In 1995, this suit began with more than a dozen parties, poisoned land and a complex federal statute. It ends today with a sheaf of legal bills and an abacus.

White Consolidated Industries ("WCI") moves to recover attorneys' fees and other expenses from OCG Microelectronic Materials, Inc., Swank, Inc., Benjamin Moore & Co., Franklin Environmental Service, Inc. and Olin Corporation1 (collectively "plaintiffs"). Plaintiffs and WCI settled their environmental quarrel on April 11, 1996 with a written settlement agreement (the "Agreement"). Unfortunately, plaintiffs tried to repudiate the deal almost immediately. This Court ruled on May 22, 1996 that the Agreement was valid and enforceable and issued an order to that effect on May 30, 1996. Since then, the parties have spent almost three years fighting over legal fees, because a clause in the Agreement requires a breaching party to pay the reasonable legal fees that the opposing party incurred to enforce the compact.

WCI has requested $41,135.04 to cover the legal expenses it actually paid to its Ohio and Rhode Island attorneys. Plaintiffs have made various objections to the bills, although they have offered no evidence to dispute the affidavits and billing records assembled by WCI's lawyers. On October 6, 1998, Magistrate Judge Robert W. Lovegreen recommended that WCI be awarded $20,000. WCI has objected to Judge Lovegreen's Report and Recommendation. Plaintiffs have not.

This Court reviews the issue de novo. It has examined all of WCI's bills and affidavits, and applying the relevant law, it has reduced the totals to make them reasonable as the Agreement required. In the end, it finds that WCI should receive $27,786.53 for legal fees and expenses.

I. Background Facts

This matter was commenced as a suit for contribution pursuant to the Comprehensive Environmental Response, Compensation and Liability Act, 42 U.S.C. §§ 9601 et seq. ("CERCLA"). WCI was one of several defendants from which plaintiffs sought reimbursement for previously incurred response costs and for future costs in connection with remedial action undertaken in relation to the Western Sand and Gravel Superfund Site located in Burrillville and North Smithfield, Rhode Island.
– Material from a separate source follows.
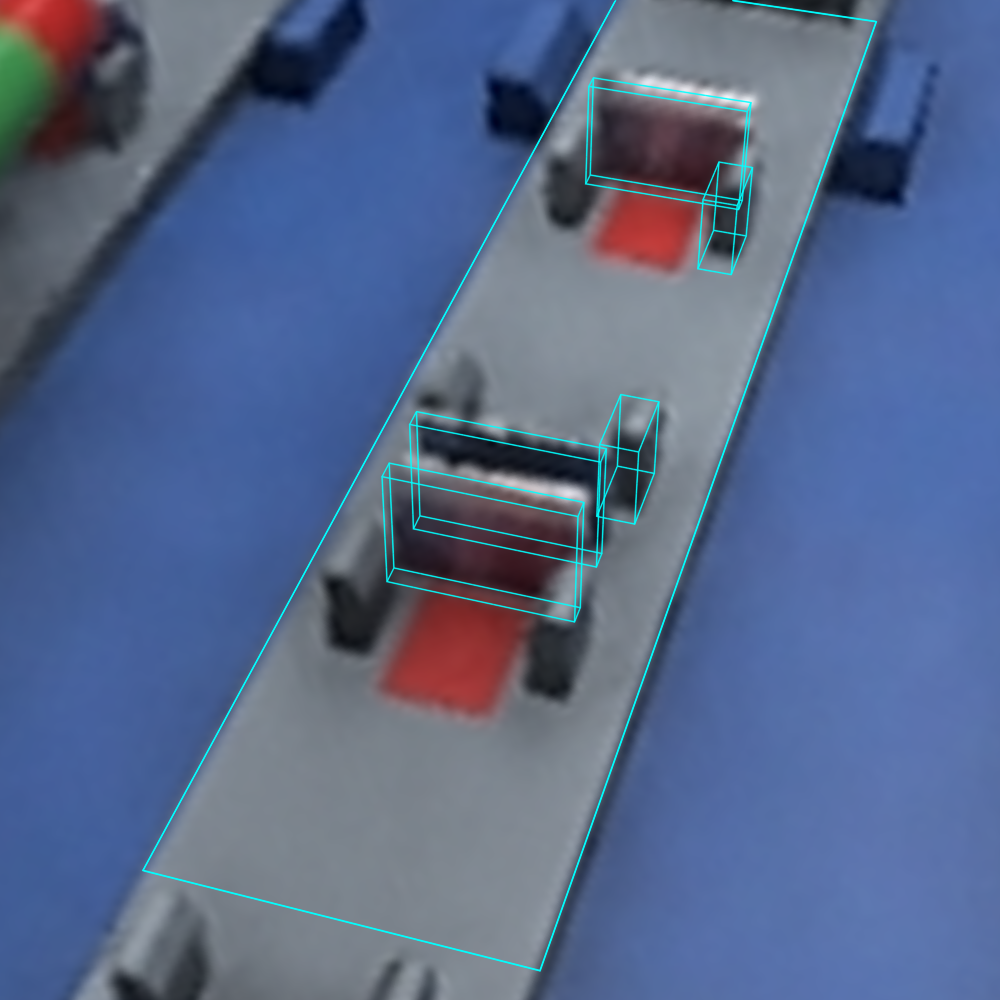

A trial on the merits was schedule before this Court on April 11, 1996. On that date, counsel for plaintiffs, WCI, American Water Works Company, Inc. ("American Water") and Bristol County Water Company ("Bristol County") met with the Court and advised that the matter was settled. Counsel for plaintiffs executed a dismissal stipulation. However, in the afternoon of that same day, counsel for plaintiffs notified defense counsel that she believed the settlement was invalid because she lacked the necessary authority to settle. Plaintiff's counsel then attempted to renegotiate the terms of the Agreement, but was rebuffed by defense counsel.

On April 26, 1996, defendants delivered the Agreement to plaintiff's counsel along with two checks, one from WCI in the amount of $16,000.00 and the other from American Water and Bristol County for $40,000.00 which represented full payment of the settlement amount from those defendants. On April 30, 1996, plaintiffs returned the two checks and defendants responded by filing a Joint Motion to Enforce the Settlement Agreement and for Entry of Stipulation of Dismissal.

On May 22, 1996, this Court granted that Motion. In an Order dated May 30, 1996, this Court held that plaintiffs' attorney had the authority to settle, and furthermore that the Agreement was fully binding and enforceable as of April 11, 1996. No appeal was taken from that Order.

On July 10, 1996, plaintiffs requested that defendants fulfill their obligations under the Agreement by tendering the settlement checks. Defendants responded by stating that plaintiffs, by returning the settlement checks in April 1996, defaulted, repudiated and/or breached the Agreement. Defendants sought attorneys' fees and costs incurred in their attempt to enforce the Agreement. Defendants relied upon Section 13 of the Agreement:

13. Costs and Attorneys' Fees. Each Party to the Agreement shall bear its own costs and attorneys' fees incurred in the litigation arising out of the Complaint through the date of dismissal. However, in the event a party to this Agreement defaults, breaches, or repudiates this Agreement or fails to render full and complete performance of this agreement, the other party shall be entitled to recovery of its expenses (including, without limitation, reasonable attorneys' fees) incurred by such other party as a result of any default or breach of this Agreement.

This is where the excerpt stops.